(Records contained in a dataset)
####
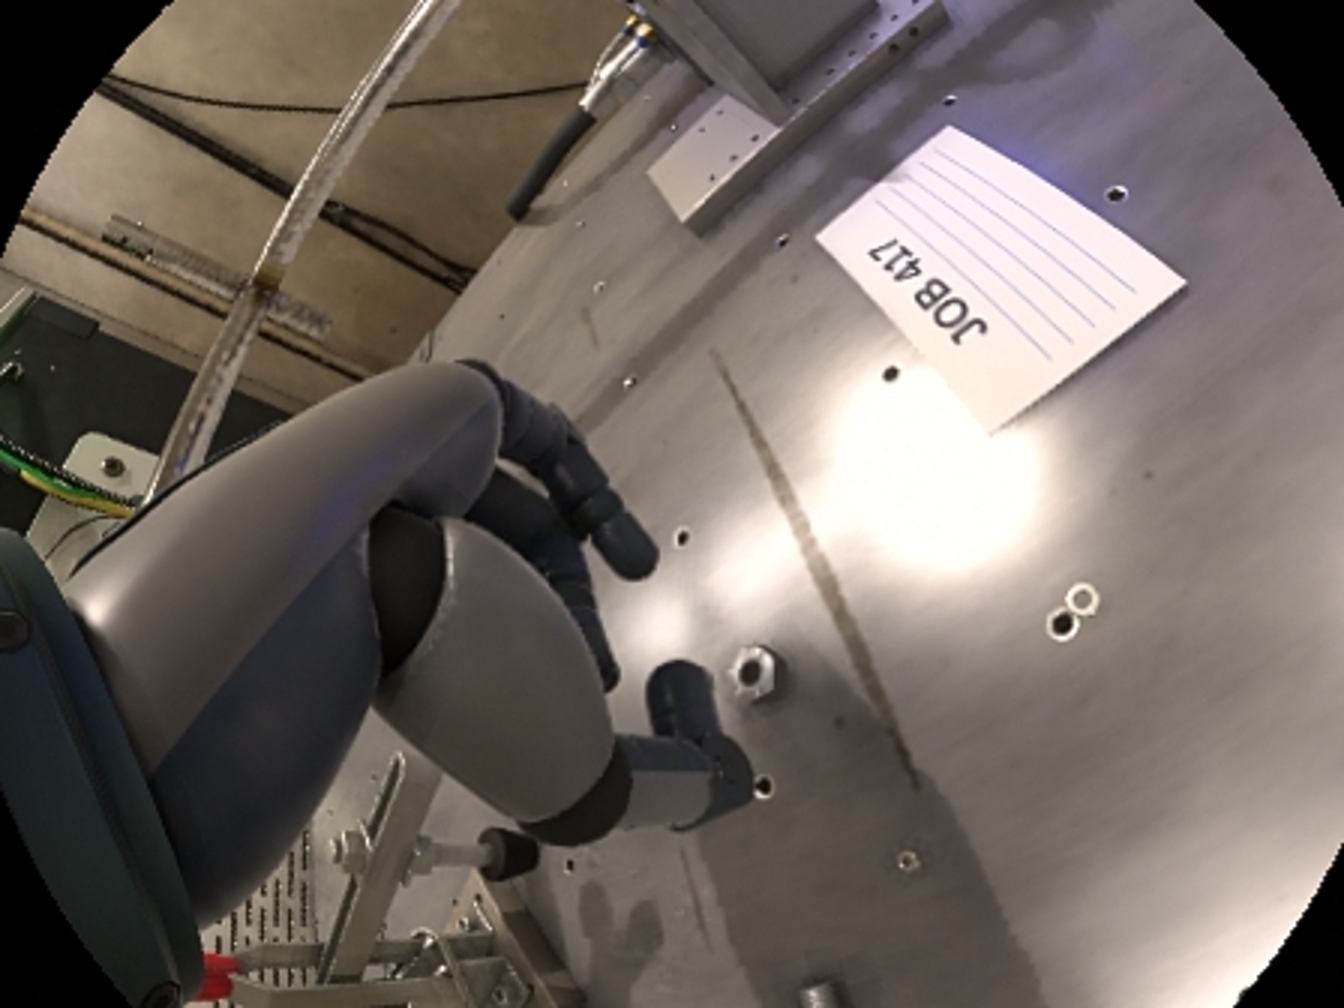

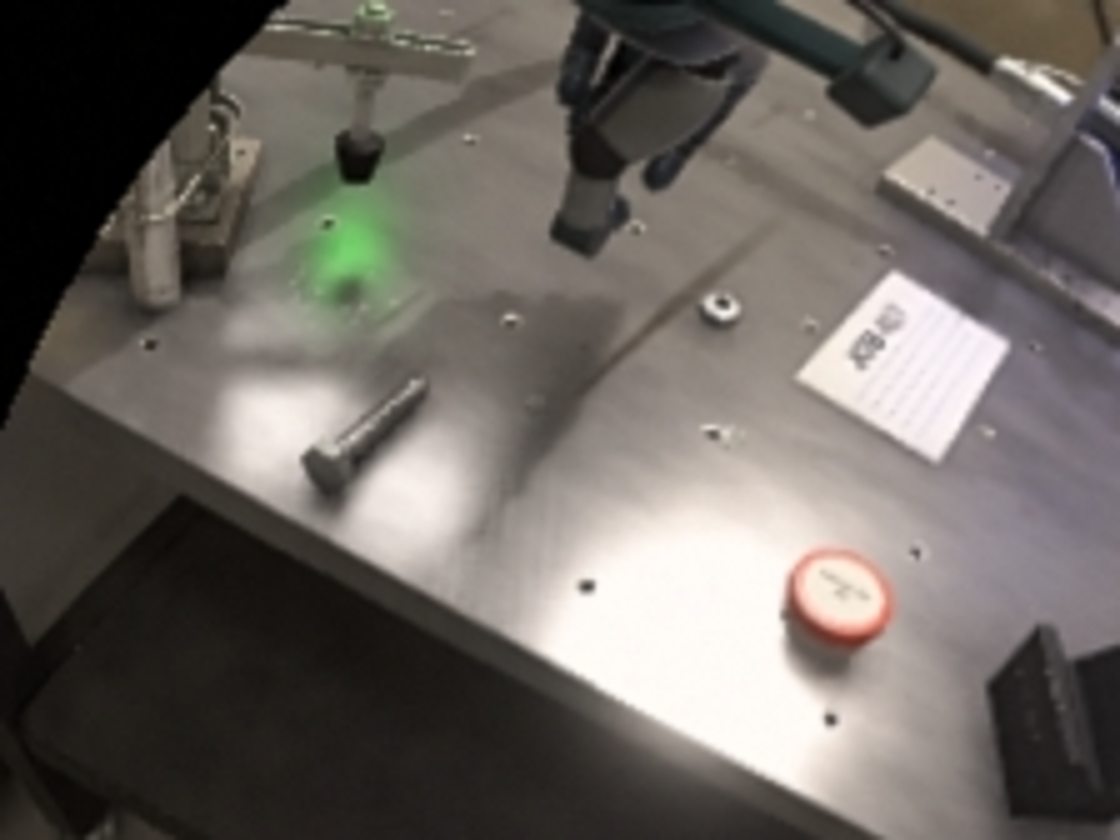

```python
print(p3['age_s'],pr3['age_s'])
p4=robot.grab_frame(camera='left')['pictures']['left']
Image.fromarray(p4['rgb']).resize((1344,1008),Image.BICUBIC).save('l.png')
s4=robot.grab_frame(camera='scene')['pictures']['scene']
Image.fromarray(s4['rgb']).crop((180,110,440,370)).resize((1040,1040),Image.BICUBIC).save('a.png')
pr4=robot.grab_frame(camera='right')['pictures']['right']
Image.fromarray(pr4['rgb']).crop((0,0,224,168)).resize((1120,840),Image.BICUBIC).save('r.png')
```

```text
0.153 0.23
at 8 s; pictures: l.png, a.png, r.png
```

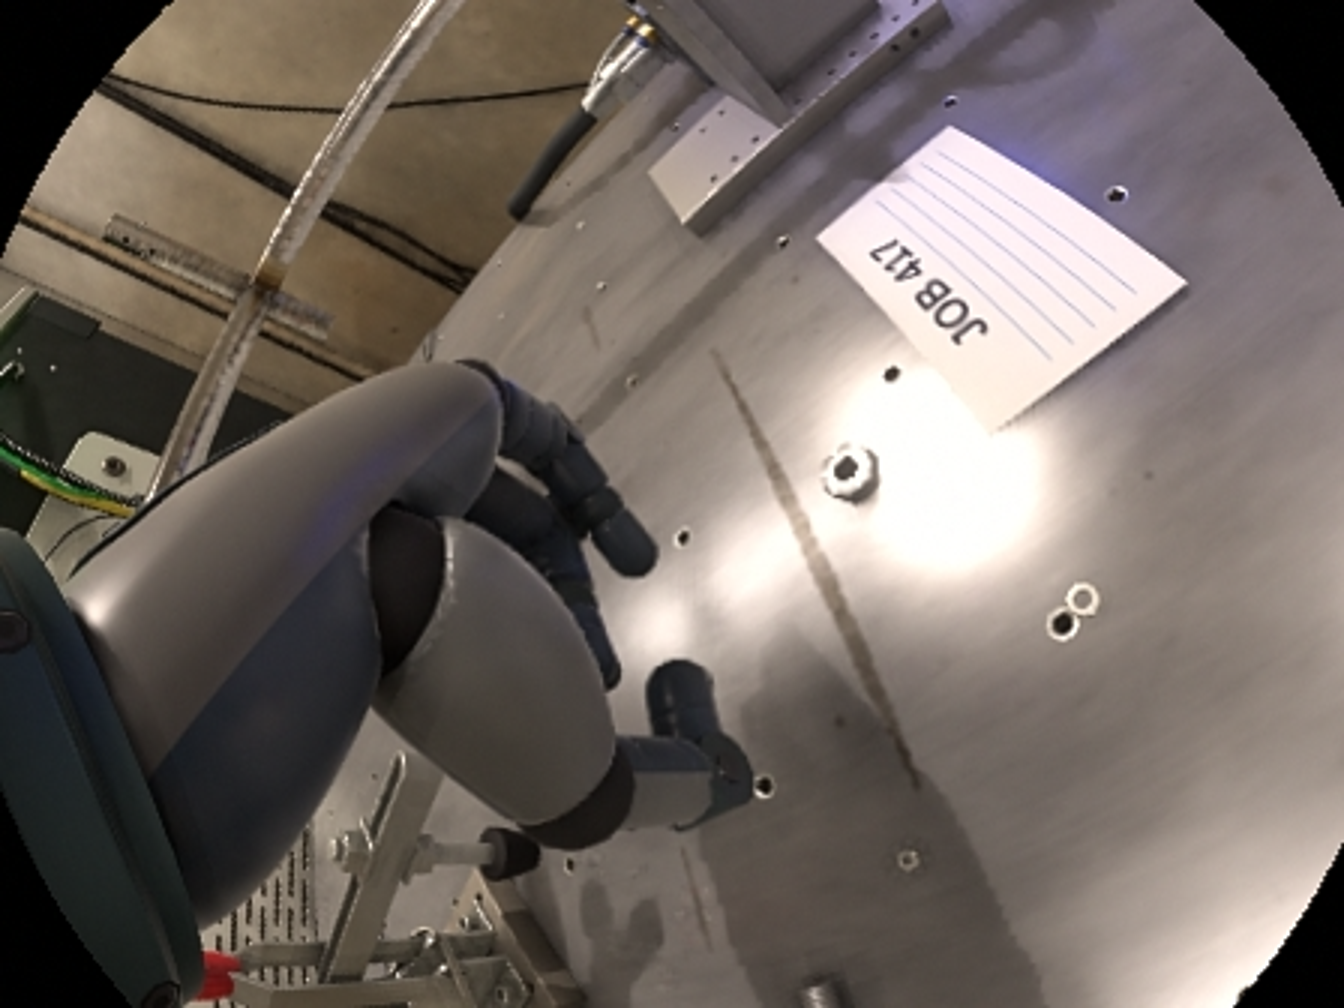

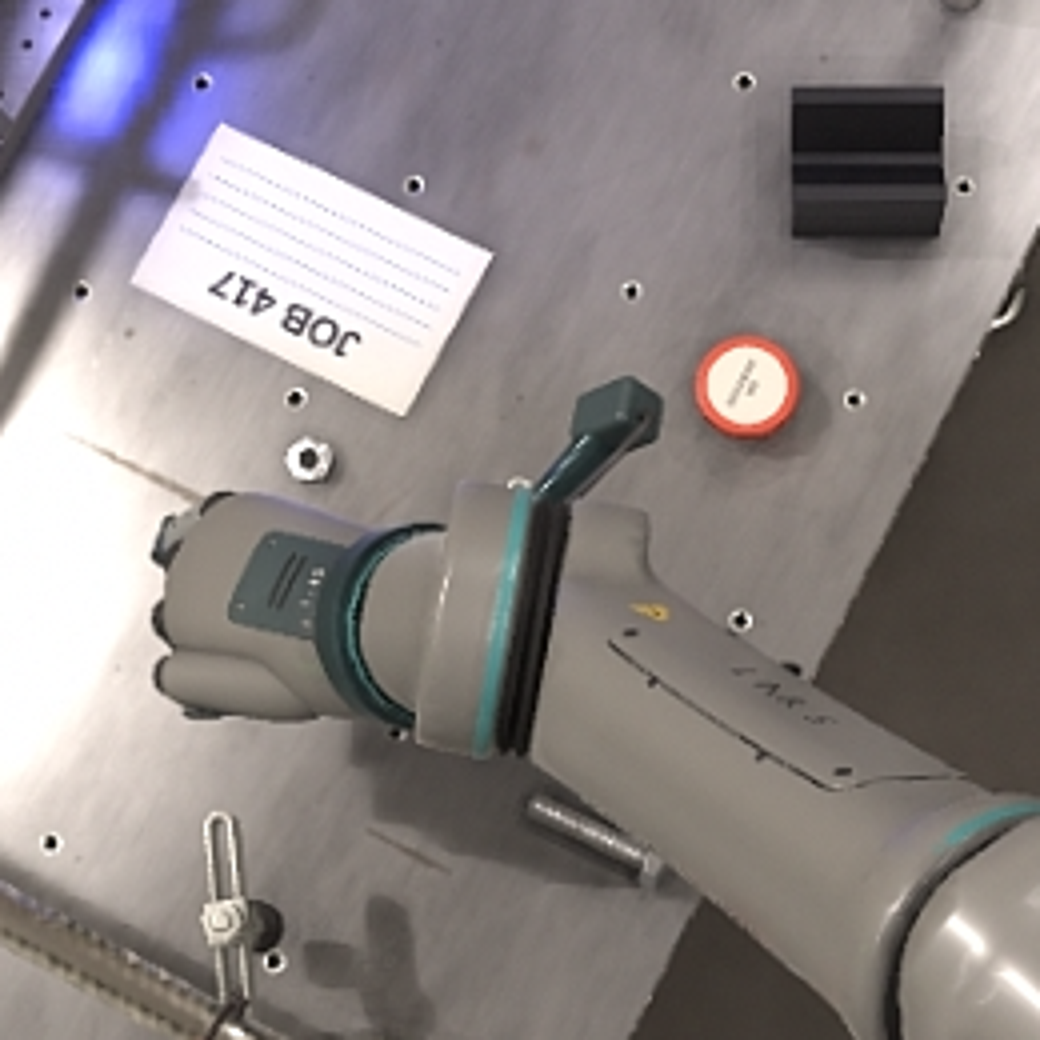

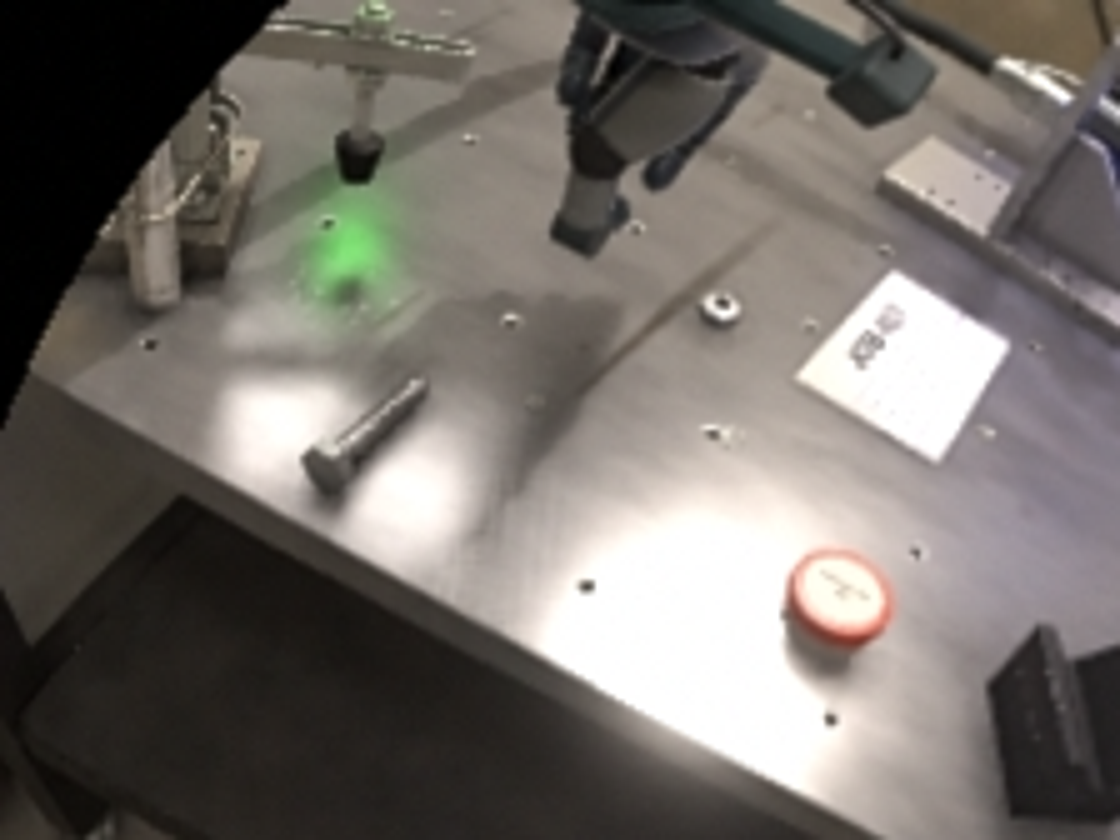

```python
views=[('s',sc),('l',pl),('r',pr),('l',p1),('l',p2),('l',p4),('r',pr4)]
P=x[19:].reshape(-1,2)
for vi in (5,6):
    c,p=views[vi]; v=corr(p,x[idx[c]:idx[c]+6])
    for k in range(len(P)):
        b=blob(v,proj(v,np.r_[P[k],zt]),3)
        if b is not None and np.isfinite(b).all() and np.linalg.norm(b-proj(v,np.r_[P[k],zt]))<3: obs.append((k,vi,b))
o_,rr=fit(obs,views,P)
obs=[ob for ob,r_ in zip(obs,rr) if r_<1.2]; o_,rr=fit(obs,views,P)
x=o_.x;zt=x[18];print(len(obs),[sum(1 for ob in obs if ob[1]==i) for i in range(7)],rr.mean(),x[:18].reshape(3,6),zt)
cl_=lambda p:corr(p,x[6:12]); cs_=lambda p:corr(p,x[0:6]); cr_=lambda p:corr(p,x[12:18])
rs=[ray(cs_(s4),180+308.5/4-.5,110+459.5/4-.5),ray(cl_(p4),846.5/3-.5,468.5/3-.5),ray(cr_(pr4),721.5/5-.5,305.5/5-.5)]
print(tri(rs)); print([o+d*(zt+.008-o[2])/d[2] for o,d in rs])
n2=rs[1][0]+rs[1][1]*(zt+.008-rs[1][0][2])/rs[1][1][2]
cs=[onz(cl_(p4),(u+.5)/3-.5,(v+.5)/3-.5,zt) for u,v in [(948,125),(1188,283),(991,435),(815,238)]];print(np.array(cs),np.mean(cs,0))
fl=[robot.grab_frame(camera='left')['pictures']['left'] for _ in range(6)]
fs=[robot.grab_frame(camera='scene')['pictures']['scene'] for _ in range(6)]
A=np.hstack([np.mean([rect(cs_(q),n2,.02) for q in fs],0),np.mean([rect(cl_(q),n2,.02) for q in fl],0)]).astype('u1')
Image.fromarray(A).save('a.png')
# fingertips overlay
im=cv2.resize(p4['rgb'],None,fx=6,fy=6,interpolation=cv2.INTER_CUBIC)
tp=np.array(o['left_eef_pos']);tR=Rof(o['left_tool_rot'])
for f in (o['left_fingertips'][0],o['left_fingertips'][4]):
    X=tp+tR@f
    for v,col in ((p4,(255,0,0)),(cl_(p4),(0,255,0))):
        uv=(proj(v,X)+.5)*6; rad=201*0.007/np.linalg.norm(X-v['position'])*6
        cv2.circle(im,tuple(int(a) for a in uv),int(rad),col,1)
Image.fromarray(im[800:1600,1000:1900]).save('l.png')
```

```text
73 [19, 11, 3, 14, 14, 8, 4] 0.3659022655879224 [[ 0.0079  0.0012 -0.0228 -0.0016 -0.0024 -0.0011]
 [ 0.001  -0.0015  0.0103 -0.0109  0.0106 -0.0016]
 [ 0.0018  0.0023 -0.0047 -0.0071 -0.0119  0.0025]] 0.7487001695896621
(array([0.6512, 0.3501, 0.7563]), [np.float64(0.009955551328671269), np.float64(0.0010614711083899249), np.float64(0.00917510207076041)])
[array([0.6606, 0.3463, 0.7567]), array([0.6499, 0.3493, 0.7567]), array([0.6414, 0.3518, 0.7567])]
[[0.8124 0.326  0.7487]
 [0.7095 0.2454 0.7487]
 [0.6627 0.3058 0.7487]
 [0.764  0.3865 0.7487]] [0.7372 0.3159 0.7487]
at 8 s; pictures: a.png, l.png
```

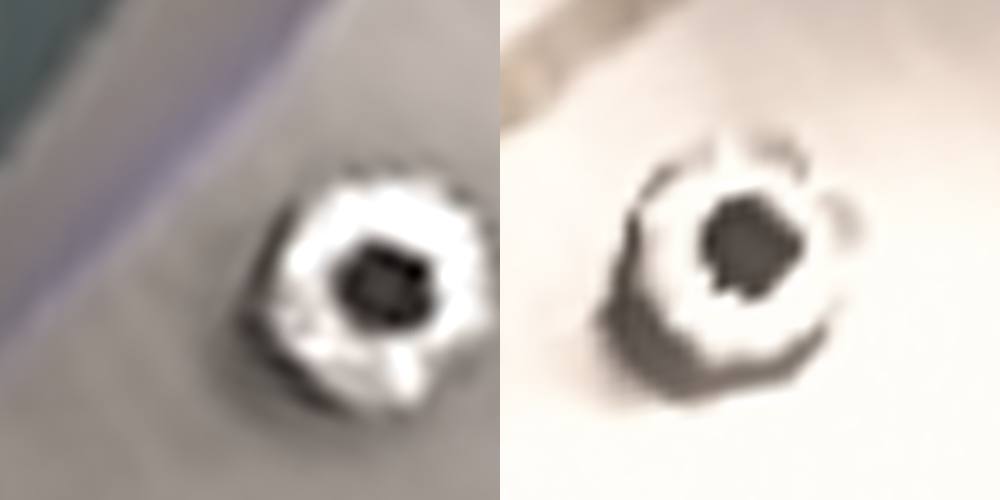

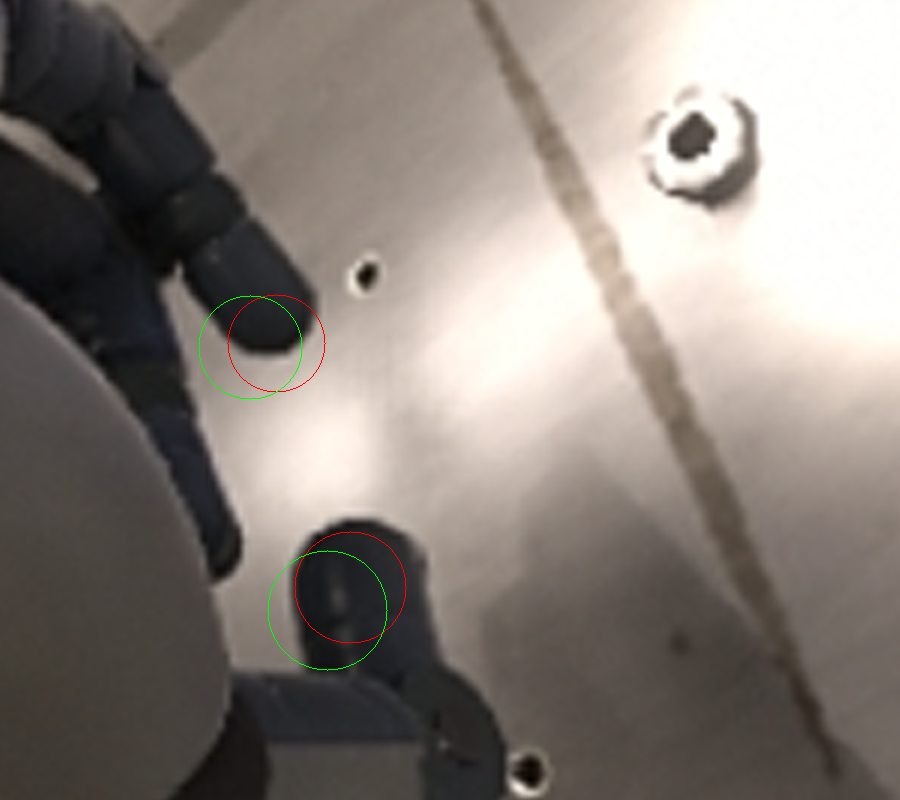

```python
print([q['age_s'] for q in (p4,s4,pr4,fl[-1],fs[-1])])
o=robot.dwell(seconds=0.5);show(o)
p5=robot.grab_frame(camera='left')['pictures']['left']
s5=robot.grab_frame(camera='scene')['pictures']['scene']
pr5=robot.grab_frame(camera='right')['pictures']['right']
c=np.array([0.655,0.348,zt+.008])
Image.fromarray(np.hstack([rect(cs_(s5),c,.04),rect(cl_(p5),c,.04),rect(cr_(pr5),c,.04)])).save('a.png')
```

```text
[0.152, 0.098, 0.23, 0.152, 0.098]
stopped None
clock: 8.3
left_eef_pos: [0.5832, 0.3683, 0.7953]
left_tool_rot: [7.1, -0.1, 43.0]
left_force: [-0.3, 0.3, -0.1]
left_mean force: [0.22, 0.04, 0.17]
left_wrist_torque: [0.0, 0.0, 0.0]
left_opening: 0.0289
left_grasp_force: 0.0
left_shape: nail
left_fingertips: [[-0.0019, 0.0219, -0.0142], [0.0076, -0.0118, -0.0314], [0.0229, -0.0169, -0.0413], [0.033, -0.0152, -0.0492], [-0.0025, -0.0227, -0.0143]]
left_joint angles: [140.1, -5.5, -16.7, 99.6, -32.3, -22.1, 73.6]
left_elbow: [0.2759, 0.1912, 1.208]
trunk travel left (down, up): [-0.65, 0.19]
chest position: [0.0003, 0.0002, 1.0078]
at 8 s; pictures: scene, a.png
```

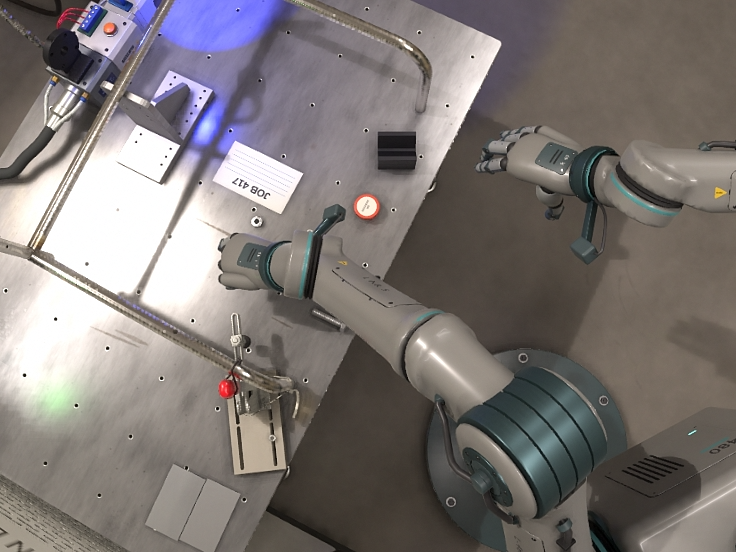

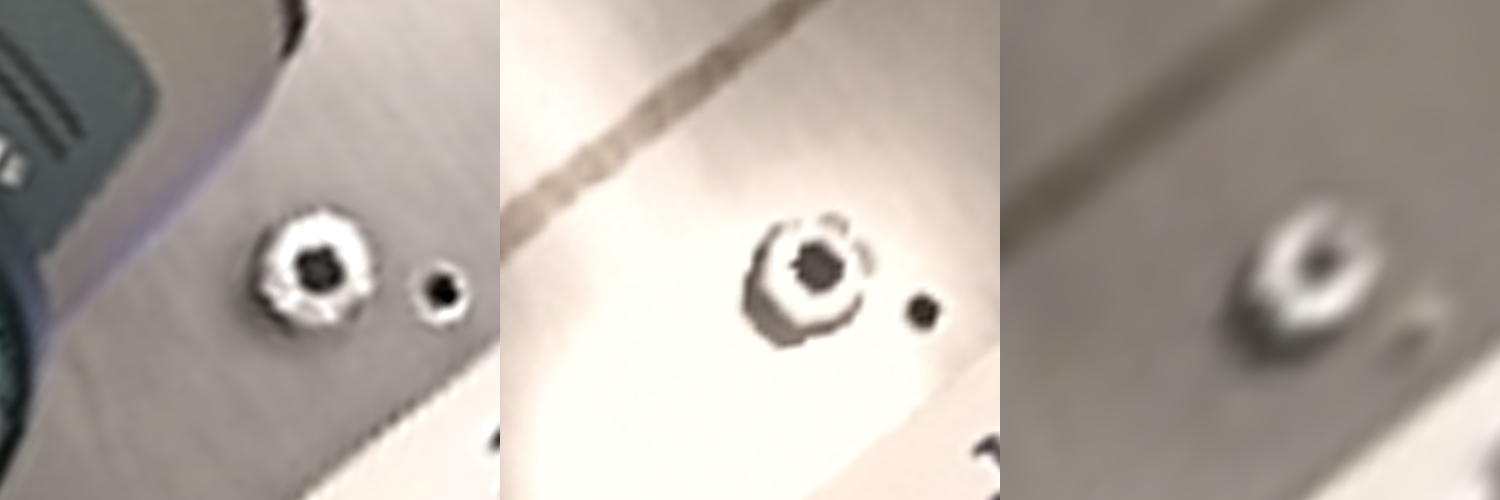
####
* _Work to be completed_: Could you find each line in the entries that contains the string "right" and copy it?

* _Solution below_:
pr4=robot.grab_frame(camera='right')['pictures']['right']
pr5=robot.grab_frame(camera='right')['pictures']['right']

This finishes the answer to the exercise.